長餘輝與奈米結構硫氧化釔螢光體之合成與其發光特性之研究

Abstract

本論文分別使用傳統固態法及solvothermal法合成長餘輝與奈米結構的Y2O2S螢光體以及X射線奈米Gd2O2S:Tb3+螢光粉。 在長餘輝螢光體方面，主要係以Mg2+、Ti4+或兩者同時摻入Y2O2S:Eu3+主體內，以觀察其受紫外線照射後之餘輝特性及衰減的變化。本研究發現：在Y2O2S;Eu3+, Mg2+與Y2O2S:Eu3+, Ti4+兩長餘輝材料，Mg2+與Ti4+離子最佳摻雜濃度為3 mol%與2 mol%，餘輝時間達2分鐘，而Y2O2S:Eu3+, Mg2+, Ti4+螢光體之餘輝時間為5分鐘，餘輝強度為三者中最強，餘揮衰減最緩慢。 在奈米結構的Y2O2S螢光體方面，本研究亦探討了Y2O2S:R﹙R＝Pr3+、Sm3+、Eu3+、Tb3+、Dy3+、Er3+﹚之solvothermal法與固態法合成，TEM影像顯示前者螢光體晶粒平均粒徑約為20 nm而後者所合成者約為2-6 μm。 光致發光光譜的探討發現：奈米結構的Y2O2S:R之發光光譜吸收峯波長相對於固態法合成的樣品呈現藍位移，而放射峯波長位置不變，但放射峯強度相對於固態法合成樣品則呈現銳減之現象。

The research is attempted to synthesize long afterglow and nanostructured Y2O2S-based phosphors and X-ray phosphors Gd2O2S:Tb nanoparticles by using solid-state and solvothermal routes, respectively.. To study the effect of activators Mg2+, Ti4+ or both cations on the photoluminescence (PL) and afterglow (AG) properties for Y2O2S phosphors, we have synthesized three series of optimally doped phosphors such as doubly-doped Y2O2S:Eu3+,3%Mg2+, Y2O2S:Eu3+,2%Ti4+ and triply-doped Y2O2S:Eu3+,Mg2+,Ti4+, among which Y2O2S:Eu3+,Mg2+,Ti4+ exhibits the strongest afterglow intensity and slowest decay rate among all samples investigated In addition to the solid-state route, we report the synthesis for Y2O2S:R3+(R = Pr3+, Sm3+, Eu3+, Tb3+, Dy3+, Er3+) nanoparticles from a methanolic solution containing stoichiometric amount of Y(NO3) 3．6H2O, thiourea and 1 mole% of R(NO3)3 at 150℃ in a teflon-lined autoclave.
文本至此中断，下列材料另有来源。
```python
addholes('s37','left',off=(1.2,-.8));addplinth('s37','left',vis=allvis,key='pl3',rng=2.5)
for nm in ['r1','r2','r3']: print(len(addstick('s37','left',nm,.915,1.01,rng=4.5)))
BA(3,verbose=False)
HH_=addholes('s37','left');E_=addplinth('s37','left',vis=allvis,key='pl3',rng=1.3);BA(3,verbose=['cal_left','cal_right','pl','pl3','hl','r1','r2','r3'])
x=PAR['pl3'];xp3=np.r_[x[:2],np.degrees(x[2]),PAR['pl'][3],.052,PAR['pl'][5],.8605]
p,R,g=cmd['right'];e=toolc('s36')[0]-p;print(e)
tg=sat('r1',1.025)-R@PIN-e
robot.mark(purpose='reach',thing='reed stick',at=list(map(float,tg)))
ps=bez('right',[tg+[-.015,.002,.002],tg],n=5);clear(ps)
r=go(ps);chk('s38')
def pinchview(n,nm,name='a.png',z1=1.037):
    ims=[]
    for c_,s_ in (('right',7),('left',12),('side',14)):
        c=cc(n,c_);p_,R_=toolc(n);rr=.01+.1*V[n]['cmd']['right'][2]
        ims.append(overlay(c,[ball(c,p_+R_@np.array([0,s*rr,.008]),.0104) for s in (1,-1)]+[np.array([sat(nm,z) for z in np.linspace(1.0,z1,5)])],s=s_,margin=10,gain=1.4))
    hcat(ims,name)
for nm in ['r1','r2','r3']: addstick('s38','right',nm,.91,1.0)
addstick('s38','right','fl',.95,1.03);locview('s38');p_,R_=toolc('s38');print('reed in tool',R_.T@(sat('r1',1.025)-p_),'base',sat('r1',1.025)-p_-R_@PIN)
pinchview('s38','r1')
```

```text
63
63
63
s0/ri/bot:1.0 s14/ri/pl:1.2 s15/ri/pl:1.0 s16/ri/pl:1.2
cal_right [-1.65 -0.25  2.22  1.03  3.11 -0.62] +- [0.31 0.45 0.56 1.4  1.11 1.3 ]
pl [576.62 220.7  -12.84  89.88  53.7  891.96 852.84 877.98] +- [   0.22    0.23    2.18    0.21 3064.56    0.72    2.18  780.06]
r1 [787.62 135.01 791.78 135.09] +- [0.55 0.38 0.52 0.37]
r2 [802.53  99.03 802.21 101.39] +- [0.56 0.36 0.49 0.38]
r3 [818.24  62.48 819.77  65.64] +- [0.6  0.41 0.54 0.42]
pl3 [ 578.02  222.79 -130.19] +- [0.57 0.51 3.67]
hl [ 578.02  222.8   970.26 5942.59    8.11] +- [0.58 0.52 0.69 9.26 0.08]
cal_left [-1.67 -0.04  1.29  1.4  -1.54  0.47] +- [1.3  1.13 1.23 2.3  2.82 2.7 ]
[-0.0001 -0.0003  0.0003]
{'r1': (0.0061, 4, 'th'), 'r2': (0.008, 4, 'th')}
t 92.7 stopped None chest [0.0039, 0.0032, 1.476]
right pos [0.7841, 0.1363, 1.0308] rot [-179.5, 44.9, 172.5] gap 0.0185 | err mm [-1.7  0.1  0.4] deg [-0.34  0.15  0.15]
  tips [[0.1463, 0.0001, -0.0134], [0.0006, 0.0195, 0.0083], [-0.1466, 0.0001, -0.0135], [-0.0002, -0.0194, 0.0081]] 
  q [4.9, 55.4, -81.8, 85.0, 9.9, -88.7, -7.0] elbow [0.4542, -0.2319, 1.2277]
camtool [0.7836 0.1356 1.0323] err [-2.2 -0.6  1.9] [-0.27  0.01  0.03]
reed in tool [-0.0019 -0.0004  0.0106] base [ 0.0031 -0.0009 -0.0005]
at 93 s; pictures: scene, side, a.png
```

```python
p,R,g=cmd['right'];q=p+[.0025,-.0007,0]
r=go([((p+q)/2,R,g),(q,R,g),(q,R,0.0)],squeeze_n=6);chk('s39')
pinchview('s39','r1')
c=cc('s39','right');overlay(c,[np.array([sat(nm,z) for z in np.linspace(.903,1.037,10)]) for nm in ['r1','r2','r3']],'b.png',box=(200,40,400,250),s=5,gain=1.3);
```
The as-prepared Y2O2S:R3+ nanoparticles were found to be poorly crystalline and become well crystalline only when annealed at above 500℃ in an atmosphere of H2S, as indicated by temperature-dependent X-ray diffraction (XRD) studies. Furthermore, diffuse and weak electron diffractions (ED) patterns for the as-prepared Y2O2S:Eu3+ nanoparticles can be indexed as reflections of (112), (203), (205) and (223) for Y2O2S, respectively. The investigations on the effect of microstructure on the luminescence for Y2O2S-based phosphors were carried out by XRD, photoluminescence (PL) and afterglow (AG) spectra, transmission electron microscope (TEM) and ED techniques. The average grain size for Y2O2S:R3+ nanoparticles was determined to be 20 nm, as indicated by TEM micrographs, as compared to that of 2-6 □m for those derived from solid state routes. Furthermore, an apparent blue shift of 6 nm in the wavelength of absorption edge attributed to the quantum confinement effect for as-prepared nanocrystalline relative to bulk Y2O2S:Eu samples was observed, as shown by the PL excitation spectra. On the other hand, almost no difference in the emission wavelengths has been observed in the PL spectra for both the nanocrystalline and the bulk.